Correspondiente a este juego astuto de su amigo, el pillo de Zárate, que en medio de la hojarasca de su gárrulo saber tenía algunos granos de agudeza, le trataba con extremada consideración, asintiendo a cuantas gansadas decía, afectando tenerle por un portento en el discurrir, aunque limpio de ciertas erudiciones, que adquiriría cuando se le antojase. Quedáronse aquella noche solos de sobremesa, porque Donoso se fue al gabinete de Fidela, donde ya estaban la mamá de Morentín y el marqués de Taramundi, y Zárate no tardó en echarle al bruto de Torquemada todo el humo de su adulación, con lo cual previamente le adormecía para ganarle luego la voluntad.

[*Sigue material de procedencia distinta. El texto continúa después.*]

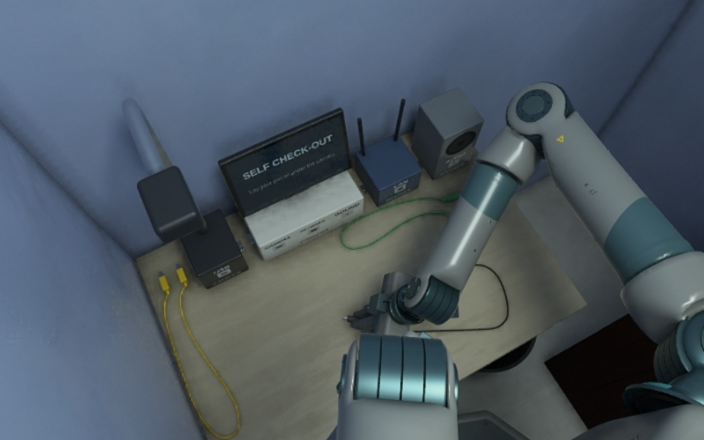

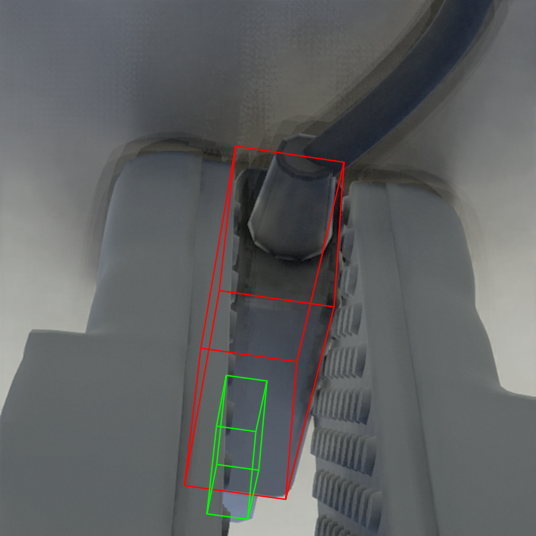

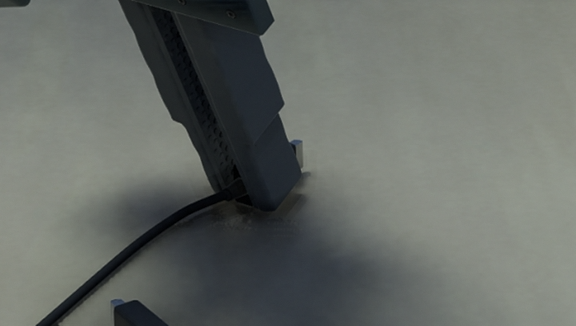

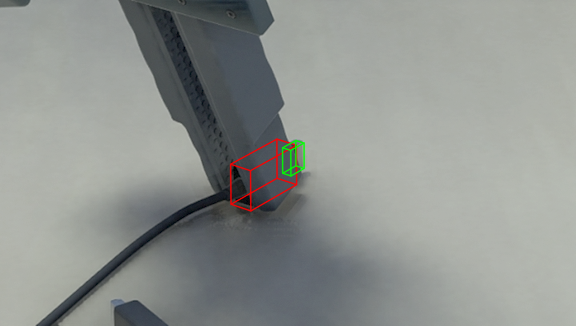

"Ya se habrá enterado usted de eso del home rule — le dijo. Soltó D. Francisco dos o tres gruñidos para salir del paso, pues no caía en lo que aquello era, y fue preciso que Zárate se despotricara después y nombrase a Irlanda y los irlandeses, para que el otro se encontrara en terreno firme.

—¿Cree usted — prosiguió el pedante —, que Gladstone se saldrá al fin con la suya? La cuestión es grave, gravísima, como que en aquel país la tradición tiene una fuerza increíble.

— Inmensísima.

—¿Y usted cree posible...? Usted, permítame que se lo diga... yo digo todo lo que siento... posee el juicio más claro que conozco, y un golpe de vista certero en todo asunto en que se ponen en juego grandes intereses... Ya sabe usted que Gladstone...

Teniendo aquel clavo ardiente a que agarrarse, pues por la mañana había aprendido en El Imparcial cosas muy chuscas, D. Francisco le quitó la palabra de la boca a su consultor, y relumbrando de erudición, la cabeza echada atrás, el tono enfático y presumido, se dejó decir:

"Ese Gladstone... ¡qué hombre! Todas las mañanas, después del chocolate, coge un hacha, corta un arbolito de su jardín y lo parte para leña. Verdaderamente, un hombre que hace leña es una entidad de mucho empuje.

—¿Y no cree usted que hallará grandes dificultades en la Cámara de los Lores?

—¡Oh! sí señor. ¿Qué duda tiene? Los lores, vulgo los doce pares, entiendo yo que son allá lo que aquí es el Senado, y el Senado, velis nolis, siempre tira para atrás... Y a propósito: he leído que Irlanda es país de excelentes patatas, que constituyen, por decirlo así, la principal alimentación de las clases irlandesas, vulgo populares. Y esa bebida que llaman whisky, tengo entendido que la sacan del maíz, del cual grano hacen gran consumo para la crianza de los de la vista baja, y también para la alimentación de criaturas y personas mayores.